Simone Veil. Nous avons tous déjà entendu son nom, mais il ne se limite pas à la égalisation de l’avortement. Peu de personnes connaissent son passé et le reste de ses combats pour la dignité humaine. Certes, ce fut une femme politique, mais ce fut surtout une femme courageuse qui a su démuseler la parole au sujet des atrocités de la Shoah. La dignité, une qualité qui se manifeste dès ses 16 ans lors de sa déportation à Auschwitz, lui servira de ligne de conduite pour le restant de sa vie. Comme mentionné au cours de plusieurs entrevues, la déshumanisation de la déportation, le travail forcé et la violence qu’elle a subis dans les camps déclenche une sensibilité et un besoin vital de garantir à tous le même droit à la dignité, y compris les orphelins, les prisonniers et les malades.

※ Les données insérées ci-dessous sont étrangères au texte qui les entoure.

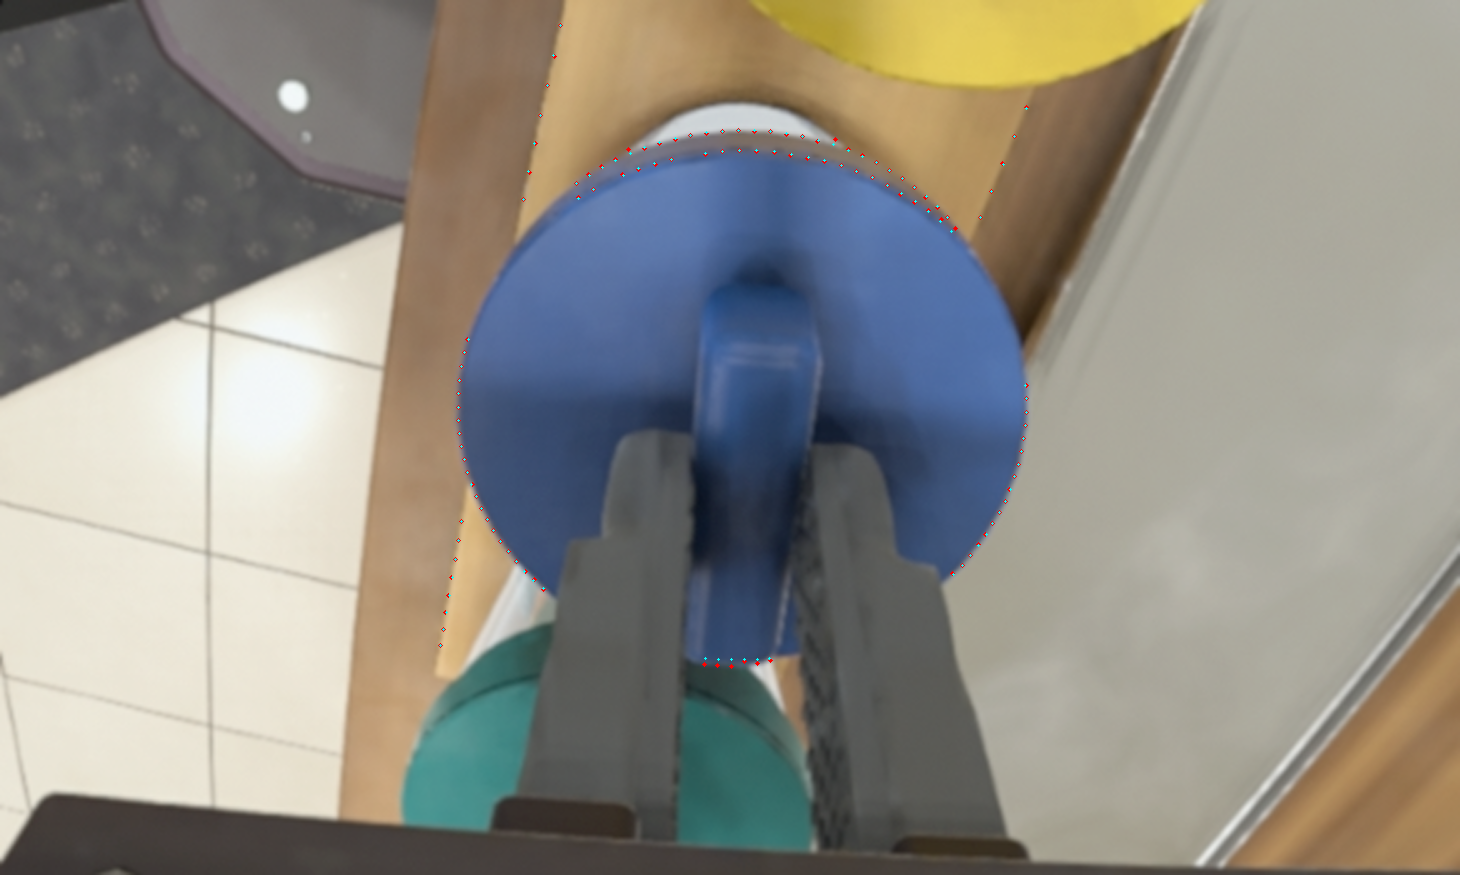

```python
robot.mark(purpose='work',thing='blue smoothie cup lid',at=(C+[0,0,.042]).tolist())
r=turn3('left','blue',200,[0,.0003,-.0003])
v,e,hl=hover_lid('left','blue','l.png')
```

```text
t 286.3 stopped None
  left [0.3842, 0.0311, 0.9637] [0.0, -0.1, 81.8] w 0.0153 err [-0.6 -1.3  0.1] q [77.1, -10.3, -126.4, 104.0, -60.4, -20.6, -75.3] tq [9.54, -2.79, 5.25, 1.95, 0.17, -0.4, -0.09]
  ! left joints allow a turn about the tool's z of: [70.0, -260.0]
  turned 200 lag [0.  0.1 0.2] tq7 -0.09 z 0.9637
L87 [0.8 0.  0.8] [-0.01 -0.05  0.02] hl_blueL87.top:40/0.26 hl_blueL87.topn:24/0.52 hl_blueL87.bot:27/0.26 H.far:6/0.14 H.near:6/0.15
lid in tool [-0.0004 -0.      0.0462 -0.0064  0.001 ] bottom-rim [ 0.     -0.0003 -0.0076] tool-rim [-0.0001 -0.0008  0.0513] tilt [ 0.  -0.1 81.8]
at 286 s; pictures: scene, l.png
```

Réalisé par Olivier Dahan, Simone, le voyage du Siècle retrace la vie de Simone Veil en s’inspirant de quatre livres autobiographiques ; Mes combats, Les hommes aussi s’en souviennent, Une jeunesse au temps de la Shoah et Une vie. Le réalisateur français s’attaque à sa troisième figure féminine célèbre, après avoir abordé les vies d’Edith Piaf et de Grace Kelly. Au commencement de son engagement politique, Simone Veil est incarnée par Elsa Zylberstein, également coproductrice. L’actrice dit vouloir rendre hommage à son père et sa grand-mère juive qui ont tous deux subi l’horreur de la Shoah. Le réalisateur a choisi de mettre en avant des facettes de Simone Veil encore trop méconnues du public comme sa défense du droit à l’éducation avec la mise en place de bibliothèques en prison et du respect des enfants en pouponnières, le tout montrant le caractère actuel de ces combats aujourd’hui. La scène qui m’a particulièrement touchée, mais qui m’a surtout montrée la sincérité de Simone Veil, est sa visite à un malade du SIDA au centre hospitalier. Au lieu de faire semblant de parler aux malades – comme cela lui était demandé par la chaîne télévisée – elle s’indigne et demande à passer du temps avec le malade. On la voit parler en toute simplicité, émue et outrée par le non-respect accordé aux personnes séropositives. La maigreur, la mise à l’écart par la société semble lui rappeler son passé en tant que juive dans les camps et elle prononcera plus tard une réponse au SIDA qui sera « humaniste ou ne sera pas ». Elle s’est rendue proche de ceux qui souffraient, les discriminés.
« Ce film est un voyage de combats qui dépassent les frontières »
Simone, le voyage du siècle est un film plus accessible qu’une série de livres biographiques, qui permet d’en savoir plus sur une femme dont nous avons encore beaucoup à apprendre.
C’est avant tout un film inspirant, qui partage une force, qui prend aux tripes pour dire aux spectateurs « réveillez-vous ! ». En parlant de son passé, de la Shoah, des horreurs humaines, elle laisse une empreinte profonde sur la société française. Ce film est un voyage de combats qui dépassent les frontières : c’est un voyage à travers les générations, toutes marquées par l’éloquence, le courage, la persévérance et l’empathie de Simone Veil. Elle a été un exemple pour nos grands-mères et nos mères et c’est cette transmission intergénérationnelle qui mérite d’être notée. J’ai trouvé le jeu de Rebecca Marder particulièrement touchant lorsque, juste après son accouchement, elle annonce à son mari son désir de poursuivre ses études et de devenir avocate malgré l’arrivée au monde de leurs enfants. Sa ténacité dans sa vie professionelle et son dévouement à sa famille ne manquent pas, elle montre un modèle de femme, de mère capable de mener une grande carrière à une époque où l’on n’y croyait pas encore. Ayant regardé ce film aux côtés de ma mère, cet exemple de féminisme et d’humanisme a provoqué chez moi de puissantes émotions, une sorte de courage mélangé d’espoir. Pendant 20 ans après le retour de Simone Veil en France, il était impossible de parler de l’Holocauste. C’est ce silence, ce déni de la douleur qui est représenté à l’écran afin de faire passer un message : ne pas négliger le récit des rescapés. Mais qu’avons-nous réellement retenu ? En observant de loin le génocide des Ouïgours en Chine, la montée de l’antisémitisme de Kanye West, les débats sur l’avortement au États-Unis ou encore en subissant le pouvoir totalitaire de Vladimir Poutine, pouvons-nous affirmer avoir tiré les leçons du 20e siècle ?
Ce film apporte une réflexion nécessaire, il aborde des sujets lourds, durs, mais cette transmission en image est indispensable. C’est une manière accessible de rentrer dans l’histoire, peu importe la génération face à l’écran.